Chromatogram and UV-photodiode array spectrum of quercetin from the Nile tilapia (Oreochromis niloticus) whole body homogenate after 15-weeks feeding. a Chromatogram of quercetin and isorhamnetin with electrochemical detection (full scale = 1 nA). Quercetin, 5.4 min; Isorhamnetin, 10.5 min. b Standard quercetin (500 ng/ml) spectrum obtained with diode array detection. c Spectrum of the peak corresponding to quercetin retention time. A whole body tissue (containing 47 ng/g quercetin) extract was concentrated 20-fold before injection onto the column

Table 1 Quercetin and isorhamnetin levels in fish tissues (mean ± SD)

It is not clear at this time why quercetin was detected in tilapia but not in rainbow trout fed cottonseed-based diets which contained 0.8% natural quercetin, mostly in glycosides (Dabrowski and Lee 2001). One possible explanation for this difference can be the absorption discrepancy between the aglycone form in this study and the glycosidic ones mainly found in natural sources. Some studies indicate that quercetin glycosides are not well absorbed in animals and humans (Manach et al. 1997; Walle et al. 2000). Indeed, quercetin concentrations in feces were enhanced, but absorption was hardly measurable in rainbow trout (Dabrowski and Lee 2001).

Quercetin is rapidly metabolized to isorhamnetin, which is a weaker antioxidant compared to its parent compound (Manach et al. 1999). In consideration of the rapid conversion of quercetin in mammalian cells (Manach et al. 1998), the prolonged presence in the parent form in tilapia may be an advantageous asset vis-a-vis its pharmacological effects.

As mentioned above, quercetin does not seem to exist in glucuronide or sulfate conjugates in fish tissues. This is in contrast to the fact that both quercetin and isorhamnetin exist almost exclusively as glucuronides/sulfates in human (Erlund et al. 2000; Wittig et al. 2001) and other mammalian animal samples (Piskula and Terao 1998; Manach et al. 1999; Ader et al. 2000; Noroozi et al. 2000; Hou et al. 2003).

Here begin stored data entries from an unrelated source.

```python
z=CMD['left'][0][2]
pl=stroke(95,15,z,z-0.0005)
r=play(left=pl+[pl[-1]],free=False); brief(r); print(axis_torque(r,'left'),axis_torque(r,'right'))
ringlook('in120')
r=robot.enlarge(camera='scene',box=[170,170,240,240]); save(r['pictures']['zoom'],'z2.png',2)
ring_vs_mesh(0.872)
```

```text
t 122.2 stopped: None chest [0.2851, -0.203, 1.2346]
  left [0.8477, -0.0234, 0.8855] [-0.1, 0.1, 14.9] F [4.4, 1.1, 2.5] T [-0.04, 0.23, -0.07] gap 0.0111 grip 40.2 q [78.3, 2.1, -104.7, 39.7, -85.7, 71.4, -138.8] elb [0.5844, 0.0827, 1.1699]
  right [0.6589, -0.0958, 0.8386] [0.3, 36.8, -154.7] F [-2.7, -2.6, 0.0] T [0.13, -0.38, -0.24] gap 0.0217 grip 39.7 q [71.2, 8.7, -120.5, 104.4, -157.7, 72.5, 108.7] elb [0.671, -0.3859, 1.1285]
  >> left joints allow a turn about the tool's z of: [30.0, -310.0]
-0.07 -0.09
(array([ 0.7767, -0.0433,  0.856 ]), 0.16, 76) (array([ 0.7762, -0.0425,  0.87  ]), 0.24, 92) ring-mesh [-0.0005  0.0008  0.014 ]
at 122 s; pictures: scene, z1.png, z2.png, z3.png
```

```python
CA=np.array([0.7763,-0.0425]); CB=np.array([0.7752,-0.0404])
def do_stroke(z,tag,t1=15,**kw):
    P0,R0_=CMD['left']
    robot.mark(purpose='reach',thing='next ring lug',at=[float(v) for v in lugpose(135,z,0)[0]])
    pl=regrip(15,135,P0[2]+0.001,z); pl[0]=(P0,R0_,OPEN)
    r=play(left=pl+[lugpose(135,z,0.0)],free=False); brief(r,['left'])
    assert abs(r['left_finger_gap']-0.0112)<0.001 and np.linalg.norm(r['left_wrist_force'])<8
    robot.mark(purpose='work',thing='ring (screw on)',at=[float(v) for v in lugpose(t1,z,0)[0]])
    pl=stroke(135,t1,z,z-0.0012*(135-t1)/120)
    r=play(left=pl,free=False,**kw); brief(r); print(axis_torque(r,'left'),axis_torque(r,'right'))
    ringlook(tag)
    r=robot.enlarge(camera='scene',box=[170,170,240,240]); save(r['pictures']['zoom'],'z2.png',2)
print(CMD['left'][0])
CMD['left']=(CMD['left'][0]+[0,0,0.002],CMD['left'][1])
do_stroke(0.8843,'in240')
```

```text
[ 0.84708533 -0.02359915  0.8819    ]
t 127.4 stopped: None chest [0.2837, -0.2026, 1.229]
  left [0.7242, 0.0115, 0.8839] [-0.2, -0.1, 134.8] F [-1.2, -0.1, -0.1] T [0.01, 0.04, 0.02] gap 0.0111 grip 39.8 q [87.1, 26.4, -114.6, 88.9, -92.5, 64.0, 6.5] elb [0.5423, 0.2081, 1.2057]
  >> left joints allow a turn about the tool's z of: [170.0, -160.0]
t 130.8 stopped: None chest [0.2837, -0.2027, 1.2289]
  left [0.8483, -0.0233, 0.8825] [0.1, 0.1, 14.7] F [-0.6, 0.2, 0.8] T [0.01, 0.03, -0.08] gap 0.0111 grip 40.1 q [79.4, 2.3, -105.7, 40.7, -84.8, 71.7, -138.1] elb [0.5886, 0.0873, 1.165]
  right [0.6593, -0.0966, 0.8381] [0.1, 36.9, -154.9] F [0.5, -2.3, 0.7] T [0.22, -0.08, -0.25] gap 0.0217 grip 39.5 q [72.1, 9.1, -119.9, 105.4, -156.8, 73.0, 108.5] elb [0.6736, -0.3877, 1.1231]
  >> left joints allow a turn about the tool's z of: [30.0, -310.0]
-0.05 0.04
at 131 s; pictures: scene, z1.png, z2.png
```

Trace levels of quercetin and isorhamnetin were occasionally detected in liver and body tissues of tilapia that were reared as control for 15 weeks without supplementation of quercetin (data not shown). The source of quercetin in this case might have been algae growing on tank walls, but this was not ascertained. Morrice et al. (2000) reported similar quercetin-like peaks from normal rat plasma, but they did not confirm the identity of these mysterious peaks. Sample tissues from other fish species, rainbow trout and sturgeon, fed commercial feeds that may contain plant ingredients were also examined (Table 1). Most of these samples did not exhibit significant quercetin residues except the sturgeon liver. The occurrence in some unexpected tissues needs further investigation.

It is not yet clear yet whether quercetin absorption is more efficient in tilapia compared to other fishes. It is certain, however, from this study that quercetin does not undergo metabolic conjugation to glucuronides and sulfates in tilapia, dissimilarly to other animal species examined so far.